A festa de São Cosme e Damião é comemorada no dia 27 de setembro. Em alguns lugares do Brasil, são distribuídos doces em saquinhos de papel para a criançada. Já em outras regiões, o caruru é servido para quem quiser chegar.

“Os adultos cantam músicas dos rituais dos santos, enquanto as portas são abertas para que as pessoas entrem, em fila, para receber seu prato, e assim todos confraternizam. Para essa festa não precisa de convite: quem quiser pode vir buscar o seu prato e participar”, afirmam Tereza Paim e Sonia Robatto, no livro “Na Mesa Baiana – Receitas, histórias, temperos e espírito tipicamente baianos”.

Ieda Matos, do restaurante Casa de Ieda, em São Paulo: Caruru de Cosme completo, com direito a outros pratos além do preparado com quiabo / Zé Carmo/ divulgação

Receita de Caruru por Ieda Matos, do restaurante Casa de Ieda, São Paulo

Ingredientes

  • 30 quiabos
  • 2 cebolas médias
  • 80 g de camarão seco defumado
  • 3 colheres (sopa) de azeite de dendê
  • meio copo americano de água
  • Sal a gosto

Modo de preparo

Corte os quiabos na longitudinal em cruz, formando quatro partes. Corte em pedaços bem pequenos. Bata no liquidificador as cebolas e os camarões. Reserve. Em uma panela, aqueça 3 colheres (sopa) de azeite de dendê e refogue a cebola batida com camarão. Adicione o quiabo e refogue. Junte a água e deixe cozinhar, mexendo sempre. Cerca de 5 minutos depois da primeira fervura, abaixe o fogo e mexa, para evitar que pegue o fundo da panela. Mantenha em fogo baixo por aproximadamente 25 minutos. Como o camarão afeta o tempero, experimente e verifique se precisa ser adicionado mais sal. Finalize com um fio de azeite de dendê.

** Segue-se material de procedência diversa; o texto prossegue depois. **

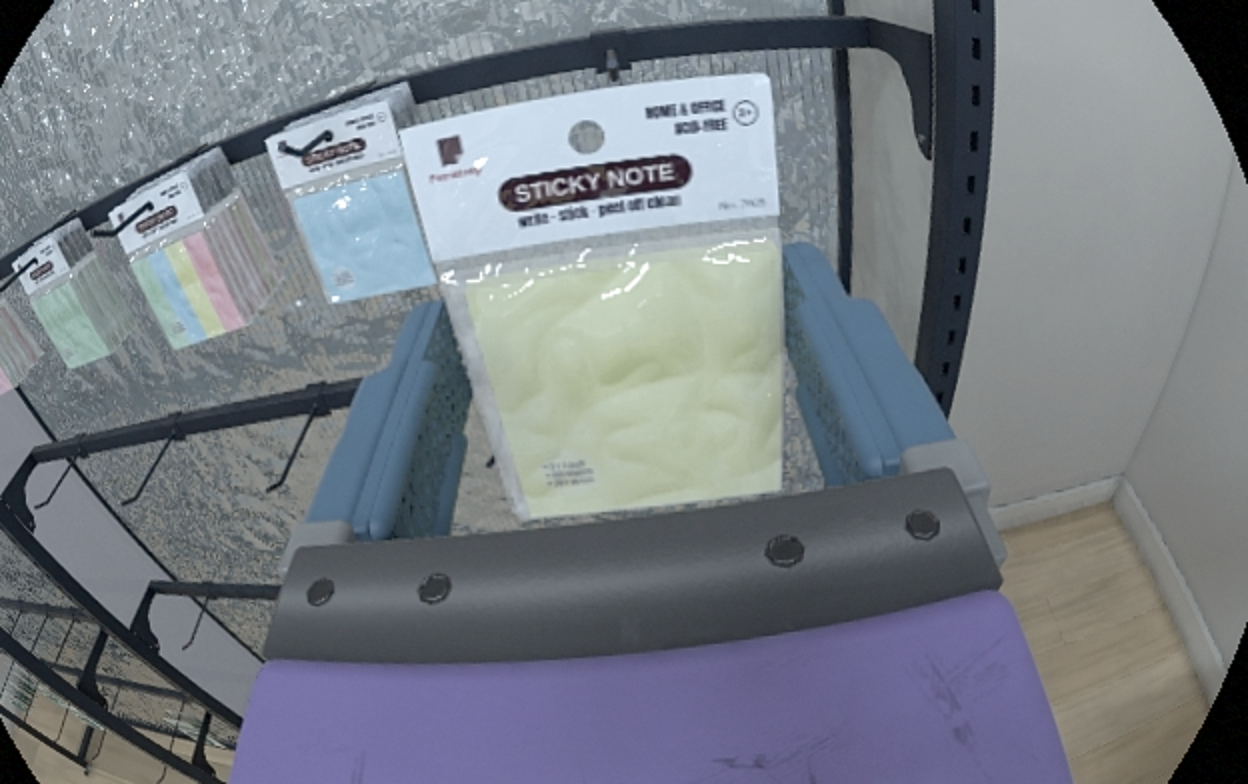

Dica de Ieda: Use quiabos novos, por serem mais moles e sem fibras, além de mais saborosos. Se tiver dúvidas ao comprar a granel, lembre de quebrar a pontinha. Se não separar e ficar uma fibra, é porque já está muito maduro.

Receita Caruru de folha de Dona Canô

Ingredientes

  • 100 quiabos cortados
  • ½ kg de camarão seco moído
  • 1 xícara de amendoim torrado e moído
  • 1 xícara de castanha-de-caju torrada e moída
  • 1 xícara de azeite de dendê
  • 3 cebolas batidas no liquidificador
  • 1 pedaço de gengibre ralado
  • Folhas de taioba, espinafre ou língua-de-vaca
  • Sal a gosto

Modo de preparo

Jogue os quiabos cortados numa panela com água fervente. Deixe os quiabos cozinharem até os caroços ficarem cor de rosa. Coloque os temperos e deixe cozinha bem, até ficar com “cara de velho.” O caruru de folha é igual ao caruru só de quiabo. Para ficar mais gostoso, juntar folhas de língua-de-vaca (uma espécie de almeirão), de taioba ou espinafre, aferventadas, escorridas e bem cortadinhas ou batidas no liquidificador com um pouco de leite de coco, até formar um tipo de pasta. Camarão seco moído, cebolas batidas no liquidificador, azeite de dendê, castanha e amendoim torrados e moídos misturado aos quiabos e às folhas já bem cozidas dão o toque final.